Tom Miner
- Miner, circa 1950

No. 80, 71, 74, 88
- Positions: End, placekicker

Personal information
- Born: May 14, 1932 Checotah, Oklahoma, U.S.
- Died: January 1, 1988 (aged 55) Tucson, Arizona, U.S.
- Listed height: 6 ft 3 in (1.91 m)
- Listed weight: 235 lb (107 kg)

Career information
- High school: Checotah
- College: Tulsa (1950–1953)
- NFL draft: 1954 (3rd round, 31st overall pick)

Career history
- Calgary Stampeders (1954–1955); Winnipeg Blue Bombers (1956); Pittsburgh Steelers (1958);
- Stats at Pro Football Reference

= Tom Miner =

American football player (1932–1988)

Thomas Earl Miner (May 14, 1932 – January 1, 1988) was an American professional football player in the National Football League (NFL) and Western Interprovincial Football Union (WIFU). He played college football for the Tulsa Golden Hurricane, and was selected by the Pittsburgh Steelers in the third round of the 1954 NFL draft. He played end/placekicker in the WIFU and placekicker in the NFL. Miner led the NFL in field goals in 1958.

==Early life==
Thomas Earl Miner was born on May 14, 1932, in Checotah, Oklahoma. He played high school football, basketball, and baseball at Checotah High School, earning 12 varsity letters overall. He scored 70 points during his senior year of football, earning all-state honors at end. Miner averaged 18.7 points per game as a center in basketball as a senior. He was recruited by many college to play college football. In March 1950, the McIntosh County Democrat called Miner the "greatest all-around athlete" to ever come out of McIntosh County, Oklahoma.

==College career==
Miner enrolled at the University of Tulsa to play college football for the Golden Hurricane. He was on the freshman team in 1950 and the varsity team from 1951 to 1953. He garnered All-Missouri Valley Conference recognition at end from 1951 to 1953. Miner led the country in extra points in 1952, converting 41 of 45 attempts. He finished his college career with 83 field goals made on 98 attempts. At the conclusion of his college career, he played in the 1953 North–South Shrine Game. Miner majored in business administration at Tulsa.

==Professional career==
On December 29, 1953, Miner signed with the Calgary Stampeders of the Western Interprovincial Football Union as an end. On January 28, 1954, he was selected by the Pittsburgh Steelers in the third round, with the 31st overall pick, of the 1954 NFL draft. He played in 15 of 16 games for the Stampeders during the 1954 season, recording 24 receptions for 298 yards and one touchdown, 40 kickoffs for 2,146 yards, 14 of 30 field goals, 33 of 36 extra points, and four rouges as the Stampeders finished 8–8. Miner's 84 points were second in the WIFU behind Joe Aguirre's 85. They also both broke the league field goal record set by Bud Korchak in 1953. The Province noted that Aguirre and Miner were notably missing from the 1954 WIFU All-Star Team. Miner appeared in all 16 games for the Stampeders in 1955, totaling ten catches for 108 yards and one touchdown, 35 kickoffs for 1,818 yards, one of nine field goals, 28 of 31 extra points, and four rouges as Calgary went 4–12.

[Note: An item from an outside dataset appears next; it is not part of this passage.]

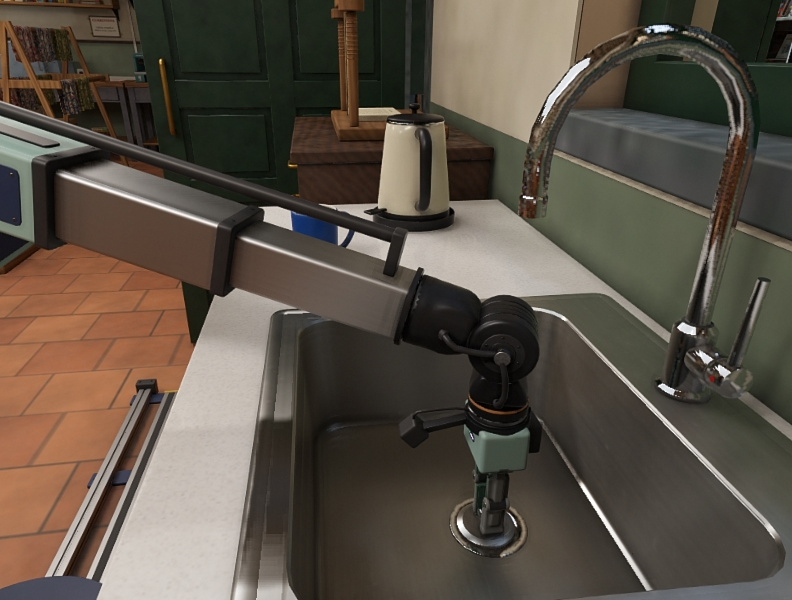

On March 20, 1956, it was reported that Miner had been traded to the Winnipeg Blue Bombers for Dick Huffman, Harry Wilson, and John Bodrug. Miner played in all 16 games for Winnipeg in 1956, accumulating five receptions for 67 yards, eight of 15 field goals, two of six extra points, two rouges, and six fumble recoveries for 88 yards and one touchdown. The Blue Bombers finished the 1956 season with a 9–7 record and lost in the WIFU semifinals to the Saskatchewan Roughriders. Miner became a free agent after the season. In January 1957, it was reported that he would likely not play in 1957 due to knee issues. He served as an assistant football coach at Tulsa while sitting out the 1957 season.

On April 30 1958, Miner signed with the Steelers as a kicking specialist. He played in all 12 games for the Steelers during the 1958 season, scoring 31	of 31 extra points and 14 of 28 field goals. He led the NFL in both field goals made and field goals attempted. The Steelers went 7–4–1, good for third in the Eastern Conference. Miner was released on September 25, 1959, a day before the start of the 1959 regular season.

==Personal life==
Miner was an assistant football coach at Tulsa again from 1960 to 1962. He entered the sporting goods business in 1963. He was also a scout for the San Diego Chargers. Miner became the Chargers' vice president in charge of player relations in December 1971. He later served as a west coast scout for the Cleveland Browns for 12 years, and afterwards as a west coast scout for the Atlanta Falcons. He died of a heart attack on January 1, 1988, at his home in Tucson, Arizona.